WASHINGTON — A bipartisan group of senators is polishing a plan that would reopen the government and prevent an unprecedented default on the country's bills, while talks between the White House and House Republicans for a way out of the financial mess have stalled.
Senators planned to vote Saturday on a Democratic measure to lift the government's borrowing cap through the end of next year. Republicans were poised to reject it.
Senate leaders were keeping close watch on the work by the bipartisan group. An emerging proposal by Sen. Susan Collins, R-Maine, and others would pair a six-month plan to keep the government open with an increase in the government's borrowing limit through January.

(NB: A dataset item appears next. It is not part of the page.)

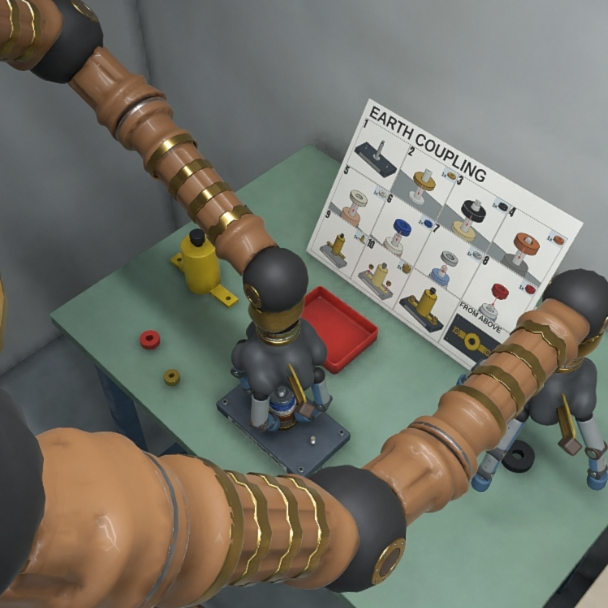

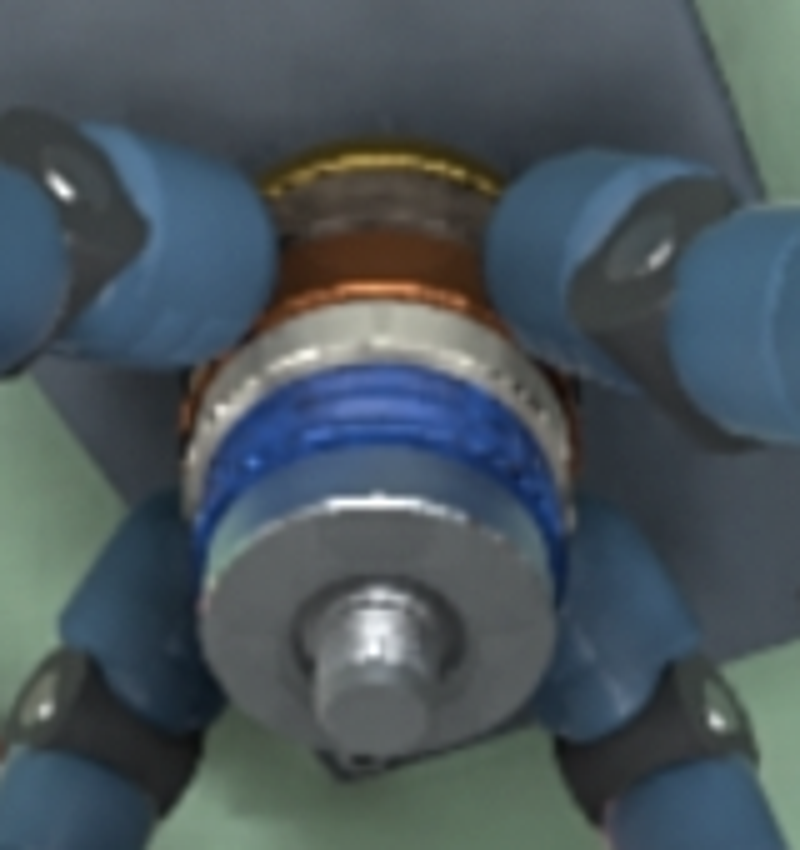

House Republicans received an update from Speaker John Boehner of Ohio before beginning their weekend session: "There is no deal or negotiations going on," he told colleagues, according to Rep. Richard Hudson of North Carolina.
The shutdown limped into its 12th day and an ominous deadline neared: The Obama administration says the government will bump up against its borrowing limit next Thursday, raising the specter of an unprecedented default.
"It doesn't have to be this way. It's not supposed to be this way," President Barack Obama said in his weekly radio and Internet address Saturday. "Manufacturing crises to extract massive concessions isn't how our democracy works, and we have to stop it. Politics is a battle of ideas, but you advance those ideas through elections and legislation — not extortion."
Obama has turned away a House plan to link the reopening of the government — and a companion measure to temporarily increase the government's borrowing cap — to concessions on the budget.
In the face of disastrous opinion polls, GOP leaders have signaled they will make sure the debt limit is increased with minimal damage to the financial markets. But they're still seeking concessions as a condition for reopening the government.
Obama met Senate Republicans on Friday and heard a pitch from Collins on raising the debt limit until the end of January, reopening the government, and cutting the health care law at its periphery.
The plan also would strengthen income verification for people receiving subsidies through the health care law and set up a broader set of budget talks.
The Collins proposal would delay for two years a medical-device tax that helps finance the health care law, and it would subject millions of individuals eligible for subsidies to purchase health insurance under the program to stronger income verification.
Collins said Obama said the proposal "was constructive, but I don't want to give the impression that he endorsed it."